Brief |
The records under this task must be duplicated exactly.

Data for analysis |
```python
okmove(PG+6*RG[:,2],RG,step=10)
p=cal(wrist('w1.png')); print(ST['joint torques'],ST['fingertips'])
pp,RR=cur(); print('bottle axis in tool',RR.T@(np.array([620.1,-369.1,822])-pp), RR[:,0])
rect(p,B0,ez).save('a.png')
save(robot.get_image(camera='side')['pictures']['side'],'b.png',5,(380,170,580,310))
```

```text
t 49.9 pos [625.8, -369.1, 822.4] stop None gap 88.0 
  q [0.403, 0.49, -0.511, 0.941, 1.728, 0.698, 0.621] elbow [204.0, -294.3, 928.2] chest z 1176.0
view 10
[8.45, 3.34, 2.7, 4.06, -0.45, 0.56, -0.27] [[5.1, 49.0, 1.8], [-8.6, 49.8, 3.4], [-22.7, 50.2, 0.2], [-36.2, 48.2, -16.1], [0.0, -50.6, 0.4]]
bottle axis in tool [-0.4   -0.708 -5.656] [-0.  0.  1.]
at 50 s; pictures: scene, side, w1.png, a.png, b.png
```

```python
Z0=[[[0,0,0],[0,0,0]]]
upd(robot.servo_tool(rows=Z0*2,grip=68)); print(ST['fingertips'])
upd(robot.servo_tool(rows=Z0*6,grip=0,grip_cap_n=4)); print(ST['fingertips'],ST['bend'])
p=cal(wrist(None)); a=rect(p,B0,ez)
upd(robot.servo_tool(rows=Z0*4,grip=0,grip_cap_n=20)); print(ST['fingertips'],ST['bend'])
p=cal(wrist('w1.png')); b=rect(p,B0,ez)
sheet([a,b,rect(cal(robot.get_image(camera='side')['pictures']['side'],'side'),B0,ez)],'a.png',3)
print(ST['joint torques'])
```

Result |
```python
okmove(PG+6*RG[:,2],RG,step=10)
p=cal(wrist('w1.png')); print(ST['joint torques'],ST['fingertips'])
pp,RR=cur(); print('bottle axis in tool',RR.T@(np.array([620.1,-369.1,822])-pp), RR[:,0])
rect(p,B0,ez).save('a.png')
save(robot.get_image(camera='side')['pictures']['side'],'b.png',5,(380,170,580,310))
```

```text
t 49.9 pos [625.8, -369.1, 822.4] stop None gap 88.0 
  q [0.403, 0.49, -0.511, 0.941, 1.728, 0.698, 0.621] elbow [204.0, -294.3, 928.2] chest z 1176.0
view 10
[8.45, 3.34, 2.7, 4.06, -0.45, 0.56, -0.27] [[5.1, 49.0, 1.8], [-8.6, 49.8, 3.4], [-22.7, 50.2, 0.2], [-36.2, 48.2, -16.1], [0.0, -50.6, 0.4]]
bottle axis in tool [-0.4   -0.708 -5.656] [-0.  0.  1.]
at 50 s; pictures: scene, side, w1.png, a.png, b.png
```

```python
Z0=[[[0,0,0],[0,0,0]]]
upd(robot.servo_tool(rows=Z0*2,grip=68)); print(ST['fingertips'])
upd(robot.servo_tool(rows=Z0*6,grip=0,grip_cap_n=4)); print(ST['fingertips'],ST['bend'])
p=cal(wrist(None)); a=rect(p,B0,ez)
upd(robot.servo_tool(rows=Z0*4,grip=0,grip_cap_n=20)); print(ST['fingertips'],ST['bend'])
p=cal(wrist('w1.png')); b=rect(p,B0,ez)
sheet([a,b,rect(cal(robot.get_image(camera='side')['pictures']['side'],'side'),B0,ez)],'a.png',3)
print(ST['joint torques'])
```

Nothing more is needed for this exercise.